Yad Vashem, What is Israel’s Holocaust Memorial?
JERUSALEM – A long line of international dignitaries visited Yad Vashem, Israel’s official Holocaust memorial in Jerusalem, and President Biden’s visit Wednesday was not his first.
As vice president in 2010, he toured the site’s Holocaust History Museum, Hall of Fame, Children’s Monument, and Memorial Hall, where he participated in a memorial service, and where eternal fire is ignited by a crypt containing the ashes of Holocaust victims, in memory of the six million Jews killed by the Nazis and their collaborators during the Second World War.

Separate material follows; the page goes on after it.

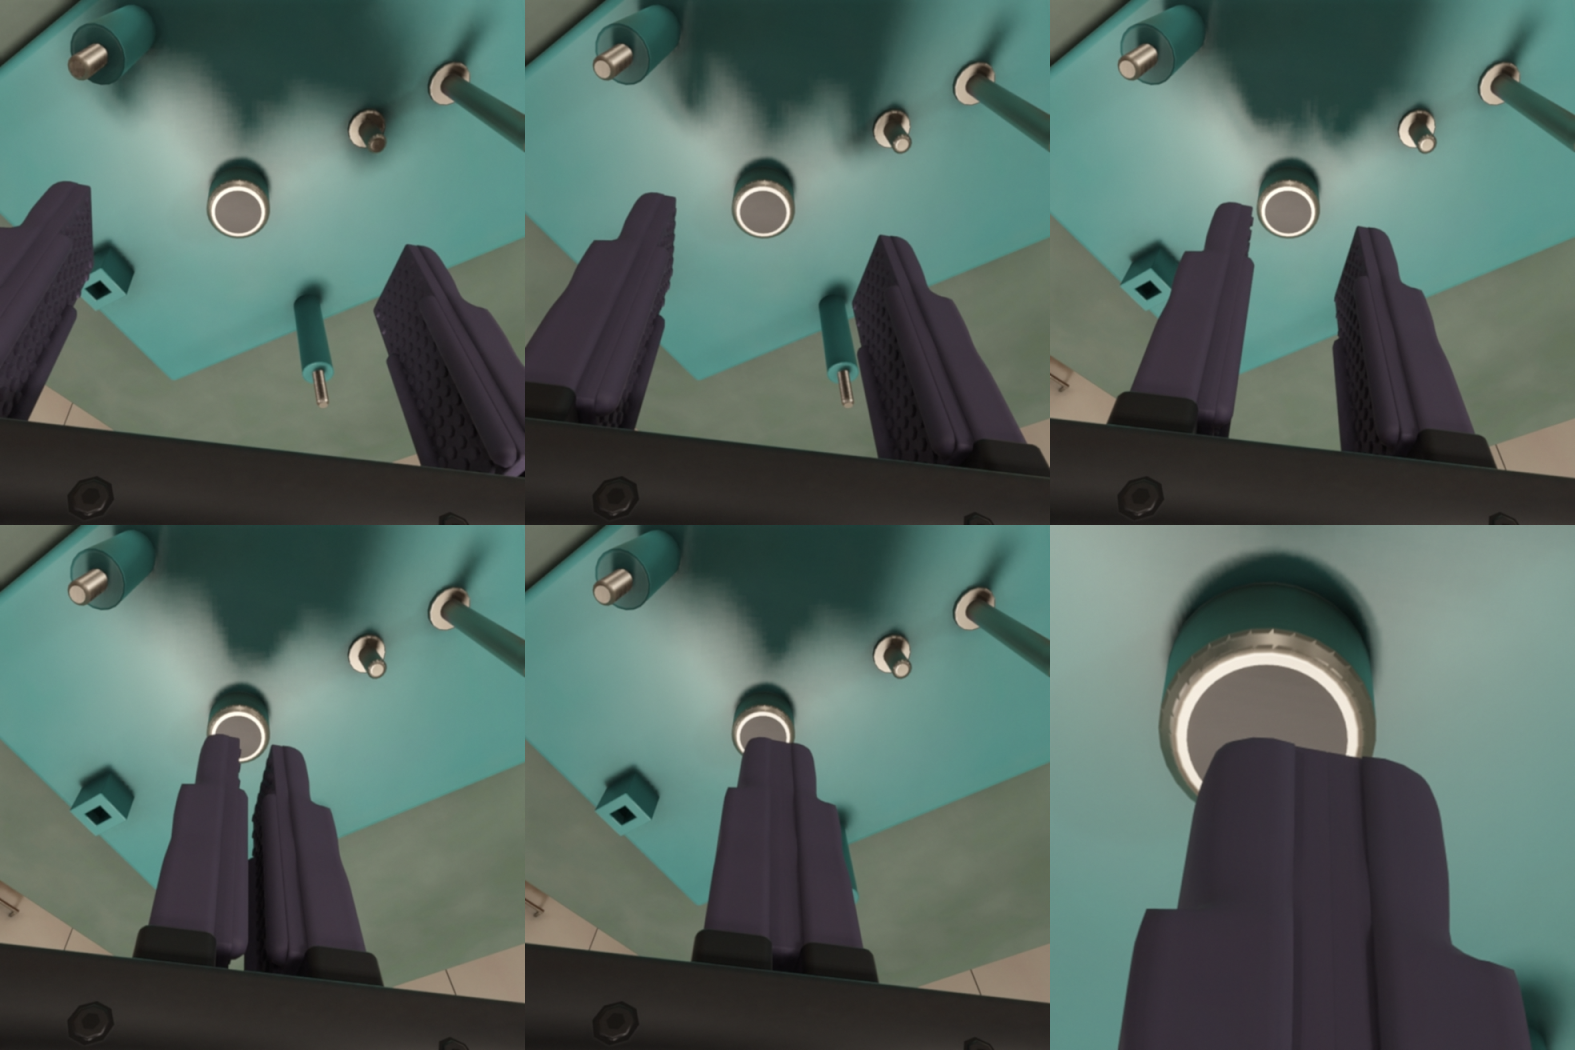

At the time, Mr. Biden emotionally told how, as a young father, he took his sons one by one at the age of 15 to Dachau, the first Nazi concentration camp. Founded in Germany in 1933, it was liberated 12 years later by the US military. Mr. Biden said he wanted his sons to understand “the possibility that humans can be so brutal.”
This time around, the president’s visit to Yad Vashem could provide a resonating reassertion of human spirit and viability: Mr Biden and his delegation are scheduled to meet with two survivors after the Holocaust, Rena Quint and Giselle Cyclowiczsurvivors of various concentration camps and after the war, immigrated to the United States.
Miss Quint, as a child during the Holocaust, and Miss Cycowicz, a young teenager, are part of a dying generation that can testify to Nazi atrocities.
After arriving there on Wednesday, Mr. Biden donned a black kippa and met with Yad Vashem’s president, Dani Dayan, a former settler leader who served as Israel’s consul general in New York.
At a memorial service, he rekindled the eternal flame. A children’s choir performed “Walking to Caesarea,” a 1942 poem by Hannah Szenes, a Hungarian Jewish resistance fighter during World War II. It was turned to music in 1945, a year after Mrs. Szenes was captured behind enemy lines and executed.
A cantor also read a Jewish prayer for the souls of Nazi victims.
Accompanying him on the visit was the president of Israel, Isaac Herzog; Prime Minister Yair Lapid, son of a Holocaust survivor; Rabbi Meir Lau, a former chief rabbi of Israel, president of Yad Vashem’s council and a survivor himself; Israel’s Defense Minister, Benny Gantz; Secretary of State Antony J. Blinken; and Jake Sullivan, Biden’s national security adviser.